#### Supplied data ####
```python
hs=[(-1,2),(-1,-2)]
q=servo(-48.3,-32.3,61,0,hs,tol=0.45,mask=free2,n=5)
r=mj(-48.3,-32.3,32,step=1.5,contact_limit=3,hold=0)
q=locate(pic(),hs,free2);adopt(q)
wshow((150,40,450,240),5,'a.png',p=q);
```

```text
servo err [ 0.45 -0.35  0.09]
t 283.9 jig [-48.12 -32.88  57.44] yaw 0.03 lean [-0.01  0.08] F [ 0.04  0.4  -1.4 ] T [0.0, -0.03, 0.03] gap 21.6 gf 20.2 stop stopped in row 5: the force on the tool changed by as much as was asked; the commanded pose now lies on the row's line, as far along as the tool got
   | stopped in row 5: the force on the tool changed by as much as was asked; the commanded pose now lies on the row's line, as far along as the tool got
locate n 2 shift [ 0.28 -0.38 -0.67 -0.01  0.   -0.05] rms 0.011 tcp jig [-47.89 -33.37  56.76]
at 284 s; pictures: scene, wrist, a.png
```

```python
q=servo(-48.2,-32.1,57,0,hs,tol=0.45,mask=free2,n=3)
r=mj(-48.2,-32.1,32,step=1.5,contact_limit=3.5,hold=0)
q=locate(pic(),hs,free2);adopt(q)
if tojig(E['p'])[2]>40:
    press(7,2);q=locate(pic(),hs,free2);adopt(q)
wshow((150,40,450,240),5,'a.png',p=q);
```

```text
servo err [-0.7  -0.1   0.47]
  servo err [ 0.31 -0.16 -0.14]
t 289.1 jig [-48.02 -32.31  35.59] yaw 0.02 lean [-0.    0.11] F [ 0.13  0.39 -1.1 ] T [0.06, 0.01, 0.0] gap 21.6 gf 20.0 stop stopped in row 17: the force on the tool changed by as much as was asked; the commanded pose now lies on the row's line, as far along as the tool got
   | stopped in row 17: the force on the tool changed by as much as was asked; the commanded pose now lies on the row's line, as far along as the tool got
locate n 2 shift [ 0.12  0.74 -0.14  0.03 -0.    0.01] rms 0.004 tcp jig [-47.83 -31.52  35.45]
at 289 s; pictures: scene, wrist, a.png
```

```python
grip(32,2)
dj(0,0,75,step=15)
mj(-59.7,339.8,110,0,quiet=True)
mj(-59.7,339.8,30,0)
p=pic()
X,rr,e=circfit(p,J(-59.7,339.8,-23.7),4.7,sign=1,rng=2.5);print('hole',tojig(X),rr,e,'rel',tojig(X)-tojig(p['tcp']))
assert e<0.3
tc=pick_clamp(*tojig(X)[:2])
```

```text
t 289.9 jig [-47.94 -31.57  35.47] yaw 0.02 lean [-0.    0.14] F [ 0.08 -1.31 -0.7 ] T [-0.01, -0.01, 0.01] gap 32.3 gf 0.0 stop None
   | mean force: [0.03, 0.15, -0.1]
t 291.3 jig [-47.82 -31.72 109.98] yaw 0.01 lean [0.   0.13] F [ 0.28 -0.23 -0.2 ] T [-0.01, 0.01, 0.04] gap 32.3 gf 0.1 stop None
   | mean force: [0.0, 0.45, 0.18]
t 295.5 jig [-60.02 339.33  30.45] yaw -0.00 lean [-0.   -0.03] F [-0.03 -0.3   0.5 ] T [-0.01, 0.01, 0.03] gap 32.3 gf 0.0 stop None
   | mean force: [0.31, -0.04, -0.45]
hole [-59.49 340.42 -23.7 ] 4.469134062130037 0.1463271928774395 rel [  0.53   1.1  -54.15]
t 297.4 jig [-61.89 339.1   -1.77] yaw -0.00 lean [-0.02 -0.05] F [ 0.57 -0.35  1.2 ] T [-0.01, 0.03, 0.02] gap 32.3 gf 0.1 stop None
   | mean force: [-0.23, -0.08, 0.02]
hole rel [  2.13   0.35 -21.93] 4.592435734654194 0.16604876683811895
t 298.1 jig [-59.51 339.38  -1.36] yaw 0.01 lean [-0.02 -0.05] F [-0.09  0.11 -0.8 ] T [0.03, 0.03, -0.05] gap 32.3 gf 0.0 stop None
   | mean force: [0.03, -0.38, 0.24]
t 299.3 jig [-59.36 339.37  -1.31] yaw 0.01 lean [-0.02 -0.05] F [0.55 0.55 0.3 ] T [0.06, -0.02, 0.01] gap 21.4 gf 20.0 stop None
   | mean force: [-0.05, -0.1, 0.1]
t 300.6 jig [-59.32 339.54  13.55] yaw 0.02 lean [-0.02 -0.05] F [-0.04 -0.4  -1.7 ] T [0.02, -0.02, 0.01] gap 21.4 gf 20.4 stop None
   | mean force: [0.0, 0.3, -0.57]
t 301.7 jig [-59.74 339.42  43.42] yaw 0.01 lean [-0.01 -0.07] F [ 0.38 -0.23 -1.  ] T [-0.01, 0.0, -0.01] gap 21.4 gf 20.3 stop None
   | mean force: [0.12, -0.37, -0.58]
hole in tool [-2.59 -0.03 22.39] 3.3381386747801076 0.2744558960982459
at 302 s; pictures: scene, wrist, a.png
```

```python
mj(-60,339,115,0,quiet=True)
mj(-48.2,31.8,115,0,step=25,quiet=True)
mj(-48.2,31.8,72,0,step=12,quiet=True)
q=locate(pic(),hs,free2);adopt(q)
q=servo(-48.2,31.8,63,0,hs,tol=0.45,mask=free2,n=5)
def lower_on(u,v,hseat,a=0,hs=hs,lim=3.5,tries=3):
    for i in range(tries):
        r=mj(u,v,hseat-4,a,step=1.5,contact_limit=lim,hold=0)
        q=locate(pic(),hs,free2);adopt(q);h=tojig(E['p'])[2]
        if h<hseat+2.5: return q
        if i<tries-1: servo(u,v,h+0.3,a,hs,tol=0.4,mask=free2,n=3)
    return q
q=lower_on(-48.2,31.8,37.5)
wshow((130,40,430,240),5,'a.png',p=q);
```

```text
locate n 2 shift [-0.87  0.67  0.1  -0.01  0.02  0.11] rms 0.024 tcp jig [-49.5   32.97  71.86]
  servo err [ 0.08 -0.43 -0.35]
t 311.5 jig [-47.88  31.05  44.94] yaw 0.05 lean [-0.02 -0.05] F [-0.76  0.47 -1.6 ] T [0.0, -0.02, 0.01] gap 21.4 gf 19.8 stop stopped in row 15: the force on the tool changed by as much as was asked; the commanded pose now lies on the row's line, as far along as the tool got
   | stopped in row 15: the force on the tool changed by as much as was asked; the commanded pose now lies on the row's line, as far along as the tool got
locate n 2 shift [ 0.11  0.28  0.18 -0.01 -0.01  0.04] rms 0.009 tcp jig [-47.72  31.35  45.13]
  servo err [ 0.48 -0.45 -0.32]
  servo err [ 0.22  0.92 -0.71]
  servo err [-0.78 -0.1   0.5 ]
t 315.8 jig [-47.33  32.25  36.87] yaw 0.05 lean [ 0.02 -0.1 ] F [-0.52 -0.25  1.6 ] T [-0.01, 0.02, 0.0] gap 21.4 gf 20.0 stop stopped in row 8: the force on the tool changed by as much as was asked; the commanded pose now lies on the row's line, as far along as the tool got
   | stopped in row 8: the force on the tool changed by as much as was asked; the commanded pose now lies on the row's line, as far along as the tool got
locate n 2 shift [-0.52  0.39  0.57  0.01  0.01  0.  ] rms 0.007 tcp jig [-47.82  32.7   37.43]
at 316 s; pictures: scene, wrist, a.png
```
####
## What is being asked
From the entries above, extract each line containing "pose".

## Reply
t 283.9 jig [-48.12 -32.88  57.44] yaw 0.03 lean [-0.01  0.08] F [ 0.04  0.4  -1.4 ] T [0.0, -0.03, 0.03] gap 21.6 gf 20.2 stop stopped in row 5: the force on the tool changed by as much as was asked; the commanded pose now lies on the row's line, as far along as the tool got
   | stopped in row 5: the force on the tool changed by as much as was asked; the commanded pose now lies on the row's line, as far along as the tool got
t 289.1 jig [-48.02 -32.31  35.59] yaw 0.02 lean [-0.    0.11] F [ 0.13  0.39 -1.1 ] T [0.06, 0.01, 0.0] gap 21.6 gf 20.0 stop stopped in row 17: the force on the tool changed by as much as was asked; the commanded pose now lies on the row's line, as far along as the tool got
   | stopped in row 17: the force on the tool changed by as much as was asked; the commanded pose now lies on the row's line, as far along as the tool got
t 311.5 jig [-47.88  31.05  44.94] yaw 0.05 lean [-0.02 -0.05] F [-0.76  0.47 -1.6 ] T [0.0, -0.02, 0.01] gap 21.4 gf 19.8 stop stopped in row 15: the force on the tool changed by as much as was asked; the commanded pose now lies on the row's line, as far along as the tool got
   | stopped in row 15: the force on the tool changed by as much as was asked; the commanded pose now lies on the row's line, as far along as the tool got
t 315.8 jig [-47.33  32.25  36.87] yaw 0.05 lean [ 0.02 -0.1 ] F [-0.52 -0.25  1.6 ] T [-0.01, 0.02, 0.0] gap 21.4 gf 20.0 stop stopped in row 8: the force on the tool changed by as much as was asked; the commanded pose now lies on the row's line, as far along as the tool got
   | stopped in row 8: the force on the tool changed by as much as was asked; the commanded pose now lies on the row's line, as far along as the tool got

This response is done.